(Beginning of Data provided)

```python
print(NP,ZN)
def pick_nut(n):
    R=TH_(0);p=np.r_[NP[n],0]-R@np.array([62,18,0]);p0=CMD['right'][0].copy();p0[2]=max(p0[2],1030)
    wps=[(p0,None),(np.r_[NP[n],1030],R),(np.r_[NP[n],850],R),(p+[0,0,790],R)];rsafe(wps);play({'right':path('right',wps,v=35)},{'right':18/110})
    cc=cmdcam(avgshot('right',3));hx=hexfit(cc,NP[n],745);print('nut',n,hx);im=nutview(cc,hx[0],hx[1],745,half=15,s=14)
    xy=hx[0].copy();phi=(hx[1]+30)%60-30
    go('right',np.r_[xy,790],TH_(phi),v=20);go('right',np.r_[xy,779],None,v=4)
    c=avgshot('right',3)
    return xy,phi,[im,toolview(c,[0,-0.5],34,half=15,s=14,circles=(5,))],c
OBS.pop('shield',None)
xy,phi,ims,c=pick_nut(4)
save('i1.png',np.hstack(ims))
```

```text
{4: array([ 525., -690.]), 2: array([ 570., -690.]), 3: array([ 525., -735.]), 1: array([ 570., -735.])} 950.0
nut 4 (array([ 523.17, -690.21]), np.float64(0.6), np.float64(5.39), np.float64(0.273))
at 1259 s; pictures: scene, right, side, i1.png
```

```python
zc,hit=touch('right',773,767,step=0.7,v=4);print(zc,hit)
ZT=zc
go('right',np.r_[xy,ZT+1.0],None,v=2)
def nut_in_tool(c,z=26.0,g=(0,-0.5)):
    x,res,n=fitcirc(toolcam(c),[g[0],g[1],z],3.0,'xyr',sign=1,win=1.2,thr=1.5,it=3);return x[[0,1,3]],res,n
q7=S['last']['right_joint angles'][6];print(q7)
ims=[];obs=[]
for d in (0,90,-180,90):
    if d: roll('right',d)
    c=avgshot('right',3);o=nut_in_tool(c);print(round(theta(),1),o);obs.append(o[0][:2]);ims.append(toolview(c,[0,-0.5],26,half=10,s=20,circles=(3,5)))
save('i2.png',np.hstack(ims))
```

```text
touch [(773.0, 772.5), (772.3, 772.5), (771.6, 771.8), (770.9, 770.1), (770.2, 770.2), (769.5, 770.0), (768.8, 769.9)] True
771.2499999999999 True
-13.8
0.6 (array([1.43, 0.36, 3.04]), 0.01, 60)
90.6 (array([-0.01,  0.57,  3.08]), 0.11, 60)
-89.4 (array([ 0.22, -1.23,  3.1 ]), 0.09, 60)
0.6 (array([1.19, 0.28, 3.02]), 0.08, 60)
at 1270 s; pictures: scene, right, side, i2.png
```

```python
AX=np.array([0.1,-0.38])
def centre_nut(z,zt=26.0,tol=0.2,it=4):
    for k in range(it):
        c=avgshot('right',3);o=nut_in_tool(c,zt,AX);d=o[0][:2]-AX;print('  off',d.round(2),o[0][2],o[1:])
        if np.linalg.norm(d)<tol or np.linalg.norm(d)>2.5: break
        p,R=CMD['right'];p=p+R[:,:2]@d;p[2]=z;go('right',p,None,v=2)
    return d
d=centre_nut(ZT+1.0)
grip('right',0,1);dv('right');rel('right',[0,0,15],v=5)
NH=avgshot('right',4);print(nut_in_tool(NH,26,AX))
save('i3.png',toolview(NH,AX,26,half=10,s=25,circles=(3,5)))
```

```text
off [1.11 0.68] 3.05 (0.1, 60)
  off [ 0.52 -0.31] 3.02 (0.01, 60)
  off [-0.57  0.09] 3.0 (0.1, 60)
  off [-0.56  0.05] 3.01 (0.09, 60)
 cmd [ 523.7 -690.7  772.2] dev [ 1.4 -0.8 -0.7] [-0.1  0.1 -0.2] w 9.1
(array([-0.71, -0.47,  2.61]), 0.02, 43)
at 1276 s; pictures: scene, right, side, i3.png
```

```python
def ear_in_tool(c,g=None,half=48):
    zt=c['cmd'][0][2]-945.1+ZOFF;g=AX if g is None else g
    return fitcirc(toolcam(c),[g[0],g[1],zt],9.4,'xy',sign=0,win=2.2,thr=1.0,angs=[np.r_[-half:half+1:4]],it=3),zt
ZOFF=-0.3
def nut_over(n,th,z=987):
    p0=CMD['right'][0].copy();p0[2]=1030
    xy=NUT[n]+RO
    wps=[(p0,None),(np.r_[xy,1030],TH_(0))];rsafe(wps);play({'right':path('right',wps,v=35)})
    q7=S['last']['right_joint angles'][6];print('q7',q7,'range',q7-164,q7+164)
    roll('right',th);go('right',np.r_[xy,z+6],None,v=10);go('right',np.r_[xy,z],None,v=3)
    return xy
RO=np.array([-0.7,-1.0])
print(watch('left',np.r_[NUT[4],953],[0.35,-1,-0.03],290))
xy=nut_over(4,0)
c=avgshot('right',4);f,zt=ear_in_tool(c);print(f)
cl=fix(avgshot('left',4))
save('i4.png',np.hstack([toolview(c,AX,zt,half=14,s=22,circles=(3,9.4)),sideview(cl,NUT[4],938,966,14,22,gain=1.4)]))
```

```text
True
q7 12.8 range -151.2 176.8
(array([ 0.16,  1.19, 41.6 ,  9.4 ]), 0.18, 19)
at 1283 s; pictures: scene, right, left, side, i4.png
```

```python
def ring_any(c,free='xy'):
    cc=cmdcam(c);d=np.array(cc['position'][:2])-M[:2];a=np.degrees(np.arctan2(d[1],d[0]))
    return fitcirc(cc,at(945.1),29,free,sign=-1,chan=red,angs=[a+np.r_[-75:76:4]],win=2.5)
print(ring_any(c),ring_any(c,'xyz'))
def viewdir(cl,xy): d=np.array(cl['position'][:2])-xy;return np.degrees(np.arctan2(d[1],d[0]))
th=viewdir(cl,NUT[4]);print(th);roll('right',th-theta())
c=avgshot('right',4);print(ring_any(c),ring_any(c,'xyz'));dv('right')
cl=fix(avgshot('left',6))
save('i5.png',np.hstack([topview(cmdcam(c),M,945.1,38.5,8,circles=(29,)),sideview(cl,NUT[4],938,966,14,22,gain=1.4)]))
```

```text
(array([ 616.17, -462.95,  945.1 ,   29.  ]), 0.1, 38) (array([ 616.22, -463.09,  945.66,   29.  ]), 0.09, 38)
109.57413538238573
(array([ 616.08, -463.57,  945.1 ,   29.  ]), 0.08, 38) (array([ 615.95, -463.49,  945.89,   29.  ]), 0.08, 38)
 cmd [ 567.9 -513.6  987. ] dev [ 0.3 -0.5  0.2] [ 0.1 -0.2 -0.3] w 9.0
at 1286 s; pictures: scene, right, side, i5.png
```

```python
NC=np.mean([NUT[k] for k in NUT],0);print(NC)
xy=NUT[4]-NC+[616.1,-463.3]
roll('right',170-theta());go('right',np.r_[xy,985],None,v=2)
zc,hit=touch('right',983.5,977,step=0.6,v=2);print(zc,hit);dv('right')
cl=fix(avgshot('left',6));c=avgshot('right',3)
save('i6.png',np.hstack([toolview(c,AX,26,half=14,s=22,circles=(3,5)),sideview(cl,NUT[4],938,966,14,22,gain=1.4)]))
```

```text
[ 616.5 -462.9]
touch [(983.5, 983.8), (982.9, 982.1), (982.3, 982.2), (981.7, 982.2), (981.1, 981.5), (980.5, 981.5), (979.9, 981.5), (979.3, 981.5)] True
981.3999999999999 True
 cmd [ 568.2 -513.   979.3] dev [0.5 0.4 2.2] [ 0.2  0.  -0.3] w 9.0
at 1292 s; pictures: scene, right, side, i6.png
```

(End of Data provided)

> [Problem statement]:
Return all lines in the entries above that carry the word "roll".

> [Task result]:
    if d: roll('right',d)
    roll('right',th);go('right',np.r_[xy,z+6],None,v=10);go('right',np.r_[xy,z],None,v=3)
th=viewdir(cl,NUT[4]);print(th);roll('right',th-theta())
roll('right',170-theta());go('right',np.r_[xy,985],None,v=2)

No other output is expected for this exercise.